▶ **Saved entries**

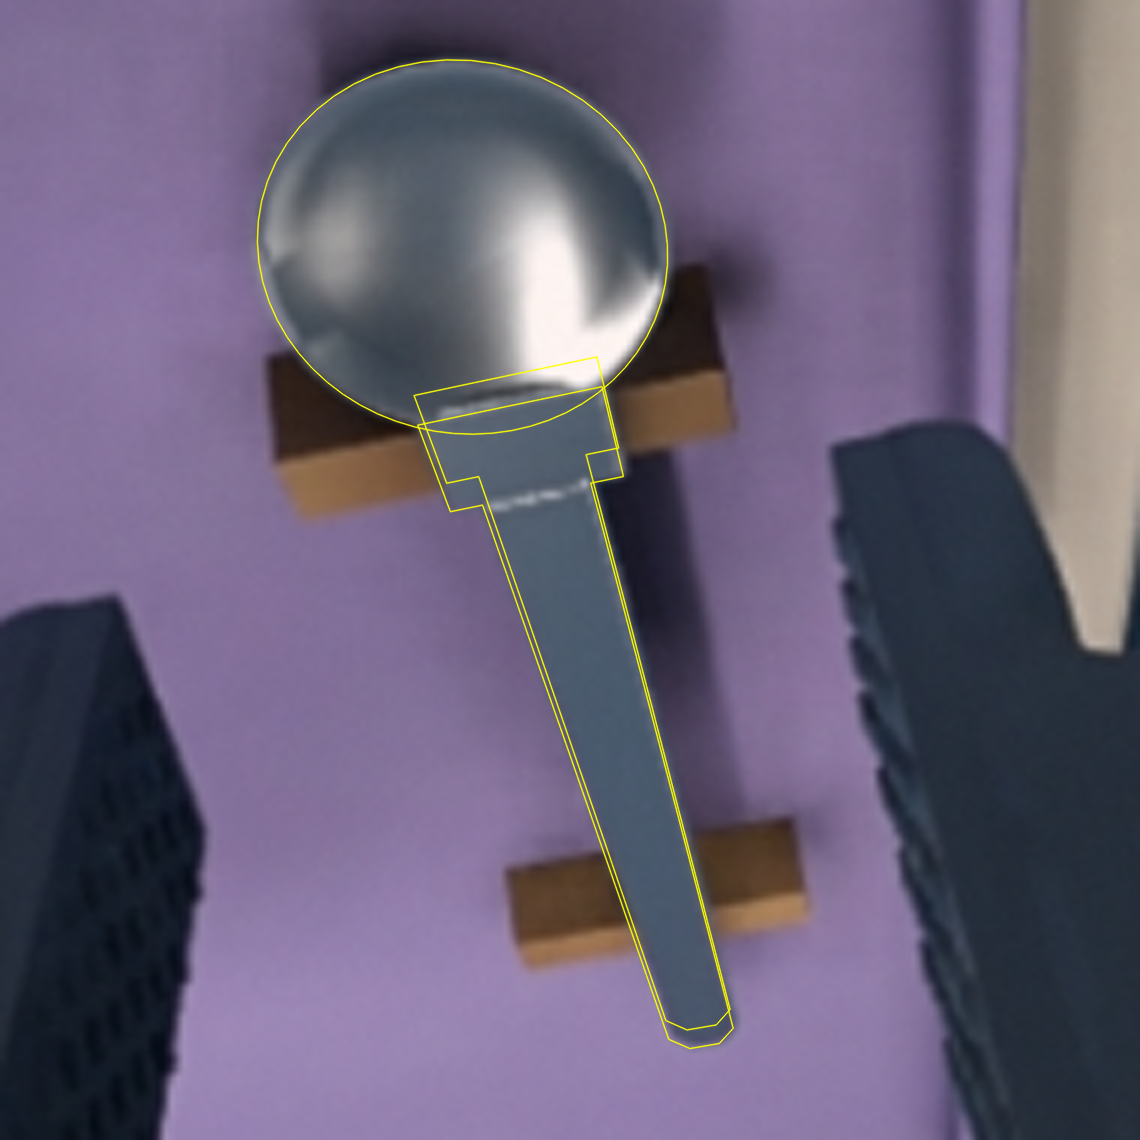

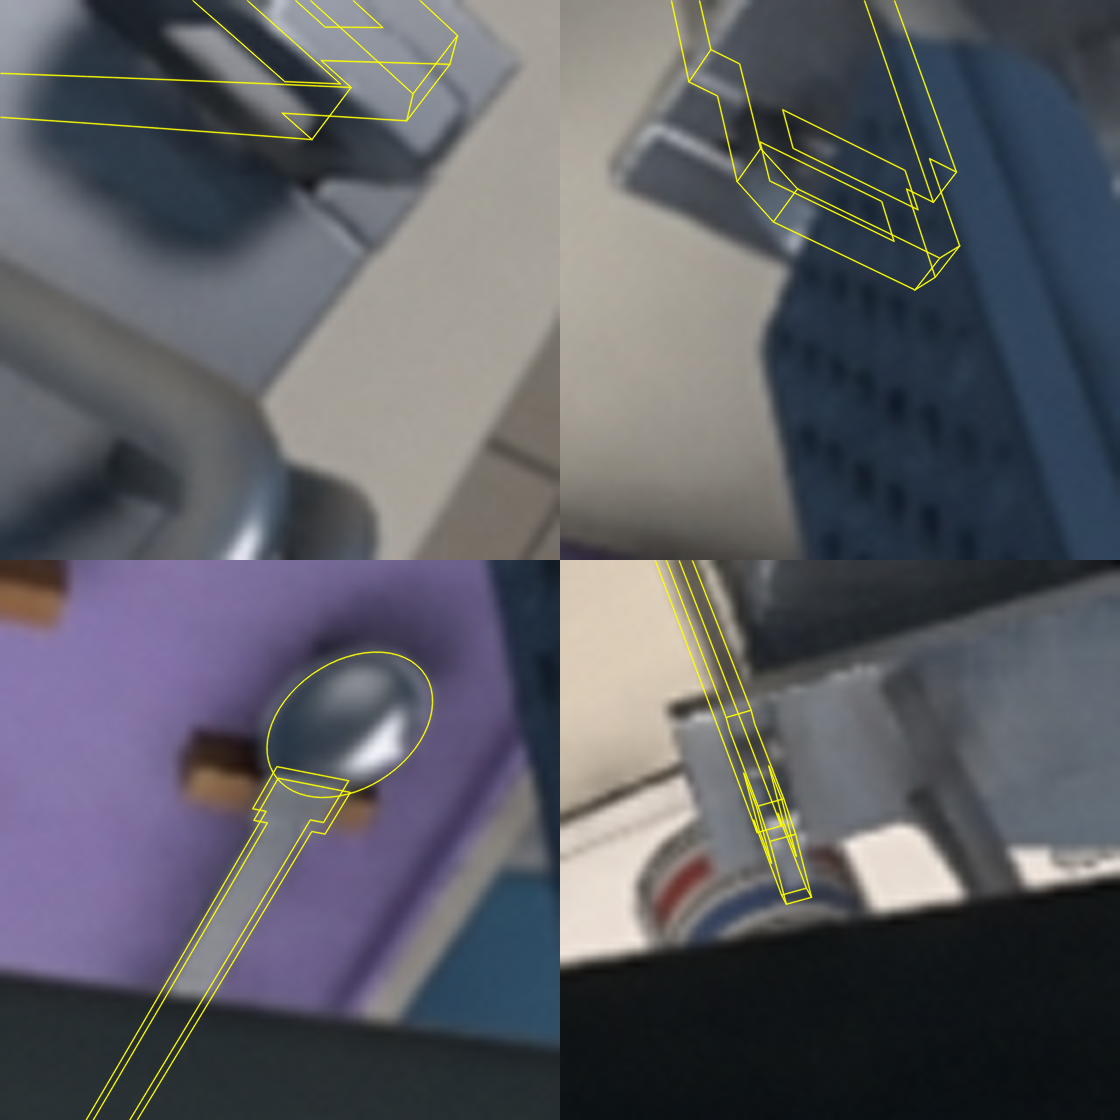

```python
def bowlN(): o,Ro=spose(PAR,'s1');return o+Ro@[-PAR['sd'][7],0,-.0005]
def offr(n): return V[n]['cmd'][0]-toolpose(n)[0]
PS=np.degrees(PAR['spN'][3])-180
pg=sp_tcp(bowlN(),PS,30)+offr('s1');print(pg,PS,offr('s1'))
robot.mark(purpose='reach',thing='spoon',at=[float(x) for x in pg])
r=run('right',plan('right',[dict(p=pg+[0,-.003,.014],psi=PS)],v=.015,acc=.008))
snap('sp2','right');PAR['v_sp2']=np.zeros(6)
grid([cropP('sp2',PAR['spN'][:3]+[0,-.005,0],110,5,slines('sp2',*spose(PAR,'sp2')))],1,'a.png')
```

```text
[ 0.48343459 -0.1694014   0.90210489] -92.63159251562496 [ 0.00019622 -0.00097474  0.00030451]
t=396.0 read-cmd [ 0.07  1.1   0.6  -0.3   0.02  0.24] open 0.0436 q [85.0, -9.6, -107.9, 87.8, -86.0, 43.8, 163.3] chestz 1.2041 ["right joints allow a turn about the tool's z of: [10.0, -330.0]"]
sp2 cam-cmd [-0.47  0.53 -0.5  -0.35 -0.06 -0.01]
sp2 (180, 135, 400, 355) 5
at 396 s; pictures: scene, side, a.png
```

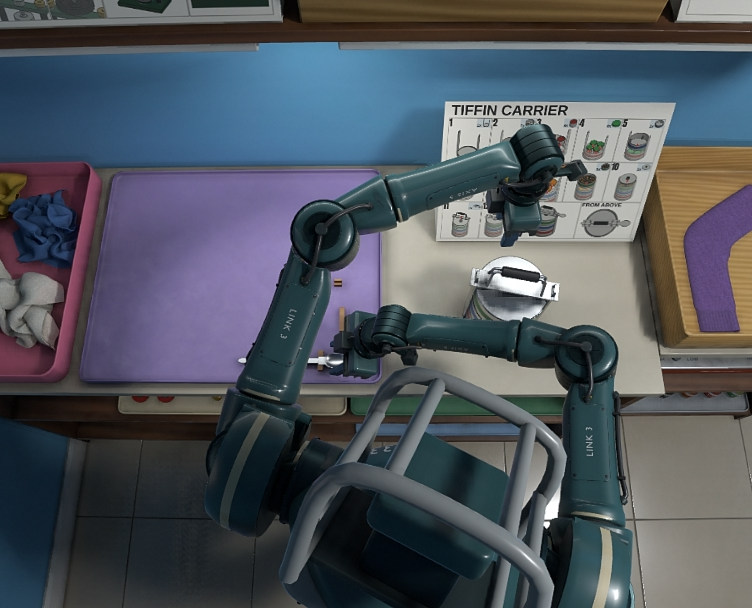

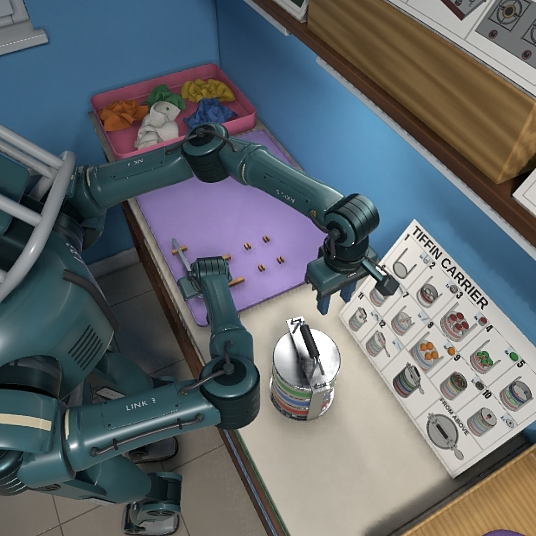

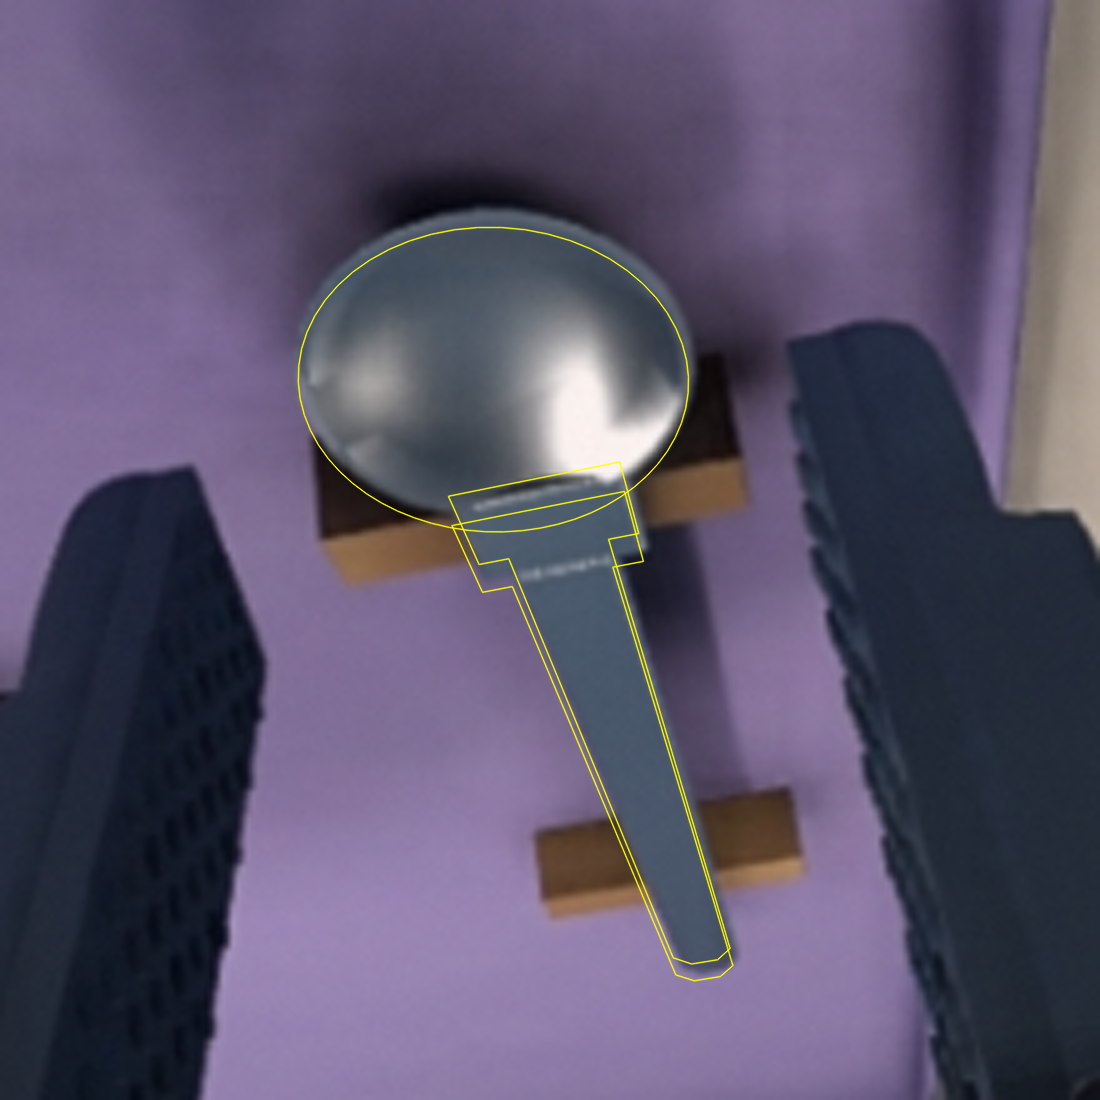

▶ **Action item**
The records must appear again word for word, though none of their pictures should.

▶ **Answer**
```python
def bowlN(): o,Ro=spose(PAR,'s1');return o+Ro@[-PAR['sd'][7],0,-.0005]
def offr(n): return V[n]['cmd'][0]-toolpose(n)[0]
PS=np.degrees(PAR['spN'][3])-180
pg=sp_tcp(bowlN(),PS,30)+offr('s1');print(pg,PS,offr('s1'))
robot.mark(purpose='reach',thing='spoon',at=[float(x) for x in pg])
r=run('right',plan('right',[dict(p=pg+[0,-.003,.014],psi=PS)],v=.015,acc=.008))
snap('sp2','right');PAR['v_sp2']=np.zeros(6)
grid([cropP('sp2',PAR['spN'][:3]+[0,-.005,0],110,5,slines('sp2',*spose(PAR,'sp2')))],1,'a.png')
```

```text
[ 0.48343459 -0.1694014   0.90210489] -92.63159251562496 [ 0.00019622 -0.00097474  0.00030451]
t=396.0 read-cmd [ 0.07  1.1   0.6  -0.3   0.02  0.24] open 0.0436 q [85.0, -9.6, -107.9, 87.8, -86.0, 43.8, 163.3] chestz 1.2041 ["right joints allow a turn about the tool's z of: [10.0, -330.0]"]
sp2 cam-cmd [-0.47  0.53 -0.5  -0.35 -0.06 -0.01]
sp2 (180, 135, 400, 355) 5
at 396 s; pictures: scene, side, a.png
```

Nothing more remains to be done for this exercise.